For example, the 1054 supernova, what created the Crabs Nebula, happened actually not in 1054, but around in 6000 B.C. It is because it is $\approx$ 7000 ly away from us.
In the Special Relativity, "now" is relative. You can't say, that the 1054 Supernova happened in fact 7000 year ago: if you would see the whole story (1. the star explodes 2. the astronomers of a planet far, far away, some millenia later, detect it) from a spaceship going, for example, with half the light speed, you would get totally different numbers. There is no "objective now" in the special relativity.

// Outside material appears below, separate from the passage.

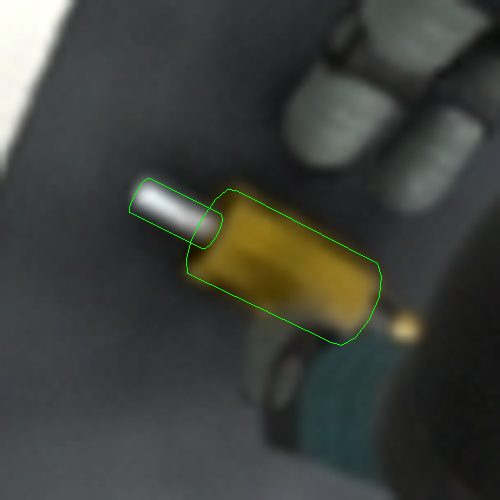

For us, "now" is what we see in the telescopes. For us, the crab nebula explosion happened in 1054. We have no way to visit a star, for example, 50 light year away, now - we would need at least 50 years to visit it. (It is the theoreitcal limit - in practice, there is no technology to send anything even to the nearest star, 4.3 light years away. If there would be, it would likely require at least centuries to get there.)
However, the overwhelming majority of the stellar evolution processes is much longer. Most stars exists between 10million and 10billion years long. Of course we have no way to watch a star billions years long with the telescopes. However, we can see billions of stars, typically some decade (centuries) long, and even this is enough to understand a lot from them.
We have a strong reason to not expect a huge difference from the "current" state of most stars/extraplanets from what we can see today on them - simply because such events (change of planetary orbits, average lifetime of most stars) last million times longer.
You are basically correct. Light takes time to travel. Due to the time light takes to travel we see things as they were in the past. In day to day life light travels so fast we rarely have to think about this travel time as we do with sound.
Light is very, very, very fast, but at astronomical scales it's pretty slow. The closest star, excluding the sun, is 4 light-years away. When we look at a star 5000 light years away, we see it as it was 5000 years ago, because that's how long it took for the light to reach us.
...except we don't quite see it as it was 5000 years ago. We see a funhouse mirror version of what it was like 5000 years ago.
In addition to time delay, the light has to pass through things to get to us. This can distort the light in various ways. It can be diffused by gas clouds, be bent by gravity, distorted by our own atmosphere. If the object is moving away from us the light's wavelength (its color) will be shifted towards the red or if it's moving towards us blue, just like the sound of a passing car.
Astronomers are aware of all this and have various ways to account for it. Atmospheric distortion is handled with fancy adaptive optics. Gravitational lensing is useful to allow astronomers to see further or behind large objects. And because stars shine in very specific colors, redshift is how we determine the relative velocity of an object.
This applies to everything. We view our Sun through the distortions of our astmosphere painting it spectacular colors and making it shimmer. Our Sun is 8 light-minutes away. If it went out right now we wouldn't know for 8 minutes. But we're pretty sure it hasn't. Similarly, on average, things happen very, very slowly at astronomical scales... until they don't.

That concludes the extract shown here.